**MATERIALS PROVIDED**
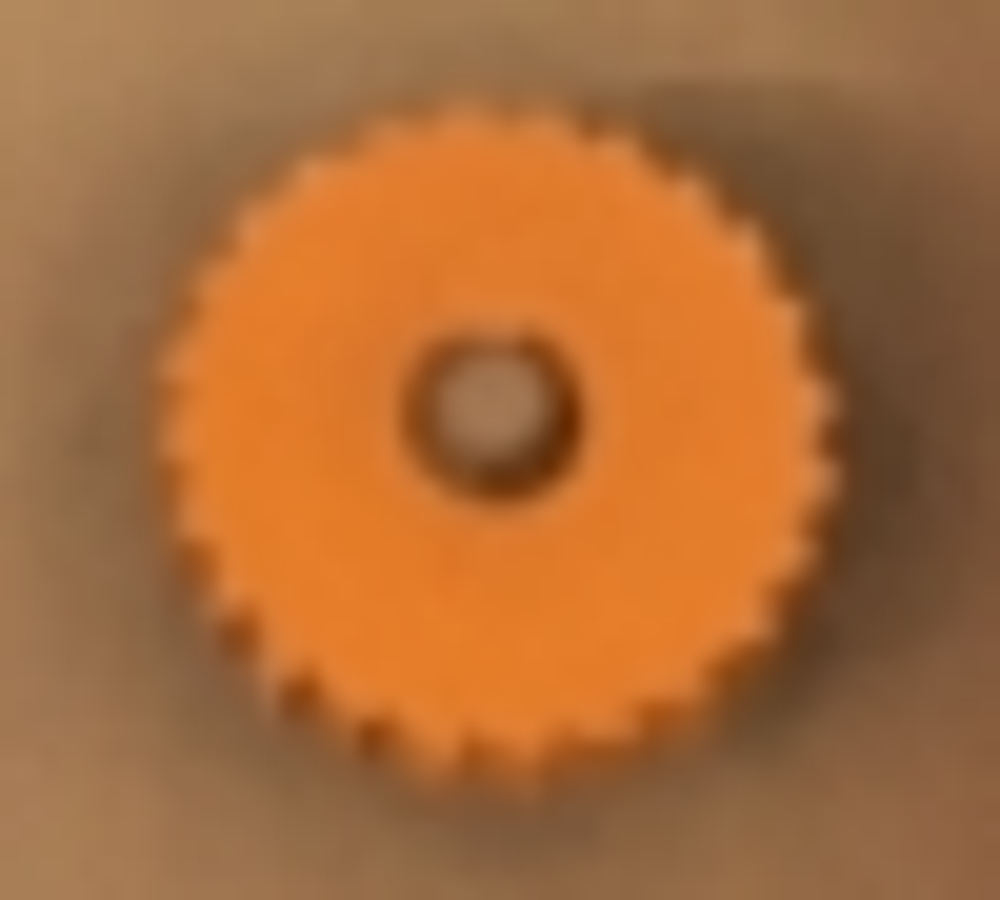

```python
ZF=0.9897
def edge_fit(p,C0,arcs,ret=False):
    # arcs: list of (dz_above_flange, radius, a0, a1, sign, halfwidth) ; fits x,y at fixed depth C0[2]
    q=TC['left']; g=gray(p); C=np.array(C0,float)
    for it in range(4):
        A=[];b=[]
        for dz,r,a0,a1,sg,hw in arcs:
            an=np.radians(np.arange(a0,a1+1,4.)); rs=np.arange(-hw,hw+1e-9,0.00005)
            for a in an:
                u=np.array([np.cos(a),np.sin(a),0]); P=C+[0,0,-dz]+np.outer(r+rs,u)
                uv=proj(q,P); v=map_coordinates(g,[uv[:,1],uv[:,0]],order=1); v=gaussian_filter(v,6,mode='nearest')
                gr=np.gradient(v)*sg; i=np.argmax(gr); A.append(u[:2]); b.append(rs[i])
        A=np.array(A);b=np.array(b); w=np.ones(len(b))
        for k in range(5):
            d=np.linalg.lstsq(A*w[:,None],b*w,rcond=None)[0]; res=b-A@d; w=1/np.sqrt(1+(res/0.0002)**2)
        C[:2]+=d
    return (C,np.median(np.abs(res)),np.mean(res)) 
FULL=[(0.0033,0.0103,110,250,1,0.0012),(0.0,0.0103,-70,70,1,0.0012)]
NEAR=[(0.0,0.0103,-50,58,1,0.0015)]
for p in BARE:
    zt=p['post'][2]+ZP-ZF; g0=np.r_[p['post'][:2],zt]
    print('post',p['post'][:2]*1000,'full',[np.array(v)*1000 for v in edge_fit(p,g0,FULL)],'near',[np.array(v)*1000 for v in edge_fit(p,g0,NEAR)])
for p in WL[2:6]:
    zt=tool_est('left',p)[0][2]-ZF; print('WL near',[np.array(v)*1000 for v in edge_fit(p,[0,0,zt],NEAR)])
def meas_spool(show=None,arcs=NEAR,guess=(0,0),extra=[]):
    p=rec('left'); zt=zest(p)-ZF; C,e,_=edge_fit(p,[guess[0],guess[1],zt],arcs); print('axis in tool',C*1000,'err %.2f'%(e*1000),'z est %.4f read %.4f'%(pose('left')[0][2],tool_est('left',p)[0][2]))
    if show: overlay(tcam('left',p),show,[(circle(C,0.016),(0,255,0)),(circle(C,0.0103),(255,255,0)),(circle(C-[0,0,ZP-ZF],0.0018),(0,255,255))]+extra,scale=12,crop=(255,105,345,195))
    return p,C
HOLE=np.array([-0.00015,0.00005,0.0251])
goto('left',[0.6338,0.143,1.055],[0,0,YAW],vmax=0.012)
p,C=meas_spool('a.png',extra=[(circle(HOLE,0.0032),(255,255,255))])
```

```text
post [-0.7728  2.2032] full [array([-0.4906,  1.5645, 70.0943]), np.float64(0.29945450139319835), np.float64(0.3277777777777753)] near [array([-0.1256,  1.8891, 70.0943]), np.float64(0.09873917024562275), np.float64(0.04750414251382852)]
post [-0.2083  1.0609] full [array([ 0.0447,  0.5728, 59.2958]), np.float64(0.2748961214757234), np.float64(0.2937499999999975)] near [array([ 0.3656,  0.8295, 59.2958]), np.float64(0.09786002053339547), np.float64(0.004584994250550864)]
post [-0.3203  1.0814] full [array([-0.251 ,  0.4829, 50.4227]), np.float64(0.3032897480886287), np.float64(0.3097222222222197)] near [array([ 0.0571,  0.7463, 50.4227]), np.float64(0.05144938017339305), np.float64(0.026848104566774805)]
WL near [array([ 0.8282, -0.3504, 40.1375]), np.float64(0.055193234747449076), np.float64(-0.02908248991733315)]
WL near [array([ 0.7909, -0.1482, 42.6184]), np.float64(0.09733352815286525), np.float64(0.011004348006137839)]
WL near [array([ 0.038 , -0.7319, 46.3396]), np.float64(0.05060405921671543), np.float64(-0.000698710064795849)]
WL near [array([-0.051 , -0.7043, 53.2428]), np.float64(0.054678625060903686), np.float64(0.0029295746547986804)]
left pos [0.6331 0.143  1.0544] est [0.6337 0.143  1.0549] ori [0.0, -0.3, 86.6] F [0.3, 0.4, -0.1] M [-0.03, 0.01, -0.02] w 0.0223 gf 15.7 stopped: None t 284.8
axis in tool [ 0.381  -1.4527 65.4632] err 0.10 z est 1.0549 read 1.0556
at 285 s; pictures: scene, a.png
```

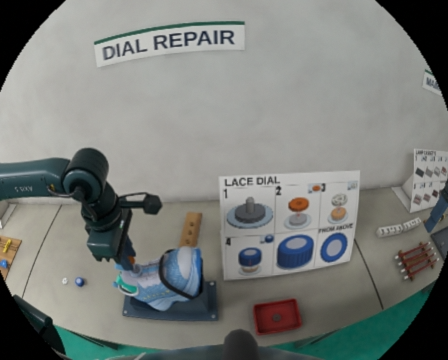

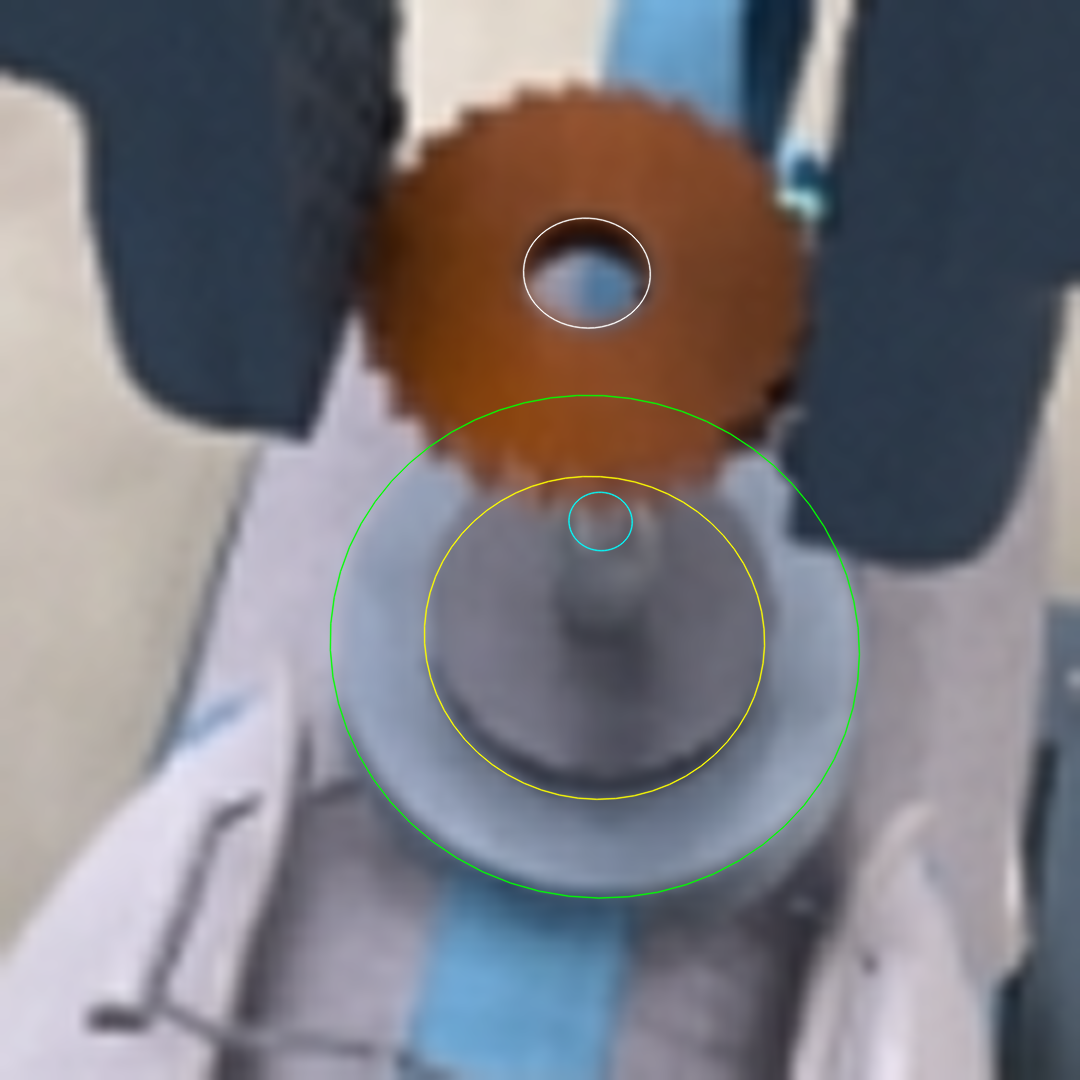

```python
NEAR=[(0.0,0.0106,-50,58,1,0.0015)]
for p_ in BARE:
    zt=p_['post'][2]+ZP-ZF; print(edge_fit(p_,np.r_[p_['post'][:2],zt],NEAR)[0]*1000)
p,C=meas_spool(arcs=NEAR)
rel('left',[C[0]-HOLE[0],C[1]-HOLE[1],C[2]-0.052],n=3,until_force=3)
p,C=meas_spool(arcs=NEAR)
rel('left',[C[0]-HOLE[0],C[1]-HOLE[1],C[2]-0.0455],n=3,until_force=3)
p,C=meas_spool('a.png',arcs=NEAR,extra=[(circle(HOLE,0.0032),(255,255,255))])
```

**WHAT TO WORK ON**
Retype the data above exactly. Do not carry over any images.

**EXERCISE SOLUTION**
```python
ZF=0.9897
def edge_fit(p,C0,arcs,ret=False):
    # arcs: list of (dz_above_flange, radius, a0, a1, sign, halfwidth) ; fits x,y at fixed depth C0[2]
    q=TC['left']; g=gray(p); C=np.array(C0,float)
    for it in range(4):
        A=[];b=[]
        for dz,r,a0,a1,sg,hw in arcs:
            an=np.radians(np.arange(a0,a1+1,4.)); rs=np.arange(-hw,hw+1e-9,0.00005)
            for a in an:
                u=np.array([np.cos(a),np.sin(a),0]); P=C+[0,0,-dz]+np.outer(r+rs,u)
                uv=proj(q,P); v=map_coordinates(g,[uv[:,1],uv[:,0]],order=1); v=gaussian_filter(v,6,mode='nearest')
                gr=np.gradient(v)*sg; i=np.argmax(gr); A.append(u[:2]); b.append(rs[i])
        A=np.array(A);b=np.array(b); w=np.ones(len(b))
        for k in range(5):
            d=np.linalg.lstsq(A*w[:,None],b*w,rcond=None)[0]; res=b-A@d; w=1/np.sqrt(1+(res/0.0002)**2)
        C[:2]+=d
    return (C,np.median(np.abs(res)),np.mean(res)) 
FULL=[(0.0033,0.0103,110,250,1,0.0012),(0.0,0.0103,-70,70,1,0.0012)]
NEAR=[(0.0,0.0103,-50,58,1,0.0015)]
for p in BARE:
    zt=p['post'][2]+ZP-ZF; g0=np.r_[p['post'][:2],zt]
    print('post',p['post'][:2]*1000,'full',[np.array(v)*1000 for v in edge_fit(p,g0,FULL)],'near',[np.array(v)*1000 for v in edge_fit(p,g0,NEAR)])
for p in WL[2:6]:
    zt=tool_est('left',p)[0][2]-ZF; print('WL near',[np.array(v)*1000 for v in edge_fit(p,[0,0,zt],NEAR)])
def meas_spool(show=None,arcs=NEAR,guess=(0,0),extra=[]):
    p=rec('left'); zt=zest(p)-ZF; C,e,_=edge_fit(p,[guess[0],guess[1],zt],arcs); print('axis in tool',C*1000,'err %.2f'%(e*1000),'z est %.4f read %.4f'%(pose('left')[0][2],tool_est('left',p)[0][2]))
    if show: overlay(tcam('left',p),show,[(circle(C,0.016),(0,255,0)),(circle(C,0.0103),(255,255,0)),(circle(C-[0,0,ZP-ZF],0.0018),(0,255,255))]+extra,scale=12,crop=(255,105,345,195))
    return p,C
HOLE=np.array([-0.00015,0.00005,0.0251])
goto('left',[0.6338,0.143,1.055],[0,0,YAW],vmax=0.012)
p,C=meas_spool('a.png',extra=[(circle(HOLE,0.0032),(255,255,255))])
```

```text
post [-0.7728  2.2032] full [array([-0.4906,  1.5645, 70.0943]), np.float64(0.29945450139319835), np.float64(0.3277777777777753)] near [array([-0.1256,  1.8891, 70.0943]), np.float64(0.09873917024562275), np.float64(0.04750414251382852)]
post [-0.2083  1.0609] full [array([ 0.0447,  0.5728, 59.2958]), np.float64(0.2748961214757234), np.float64(0.2937499999999975)] near [array([ 0.3656,  0.8295, 59.2958]), np.float64(0.09786002053339547), np.float64(0.004584994250550864)]
post [-0.3203  1.0814] full [array([-0.251 ,  0.4829, 50.4227]), np.float64(0.3032897480886287), np.float64(0.3097222222222197)] near [array([ 0.0571,  0.7463, 50.4227]), np.float64(0.05144938017339305), np.float64(0.026848104566774805)]
WL near [array([ 0.8282, -0.3504, 40.1375]), np.float64(0.055193234747449076), np.float64(-0.02908248991733315)]
WL near [array([ 0.7909, -0.1482, 42.6184]), np.float64(0.09733352815286525), np.float64(0.011004348006137839)]
WL near [array([ 0.038 , -0.7319, 46.3396]), np.float64(0.05060405921671543), np.float64(-0.000698710064795849)]
WL near [array([-0.051 , -0.7043, 53.2428]), np.float64(0.054678625060903686), np.float64(0.0029295746547986804)]
left pos [0.6331 0.143  1.0544] est [0.6337 0.143  1.0549] ori [0.0, -0.3, 86.6] F [0.3, 0.4, -0.1] M [-0.03, 0.01, -0.02] w 0.0223 gf 15.7 stopped: None t 284.8
axis in tool [ 0.381  -1.4527 65.4632] err 0.10 z est 1.0549 read 1.0556
at 285 s; pictures: scene, a.png
```



```python
NEAR=[(0.0,0.0106,-50,58,1,0.0015)]
for p_ in BARE:
    zt=p_['post'][2]+ZP-ZF; print(edge_fit(p_,np.r_[p_['post'][:2],zt],NEAR)[0]*1000)
p,C=meas_spool(arcs=NEAR)
rel('left',[C[0]-HOLE[0],C[1]-HOLE[1],C[2]-0.052],n=3,until_force=3)
p,C=meas_spool(arcs=NEAR)
rel('left',[C[0]-HOLE[0],C[1]-HOLE[1],C[2]-0.0455],n=3,until_force=3)
p,C=meas_spool('a.png',arcs=NEAR,extra=[(circle(HOLE,0.0032),(255,255,255))])
```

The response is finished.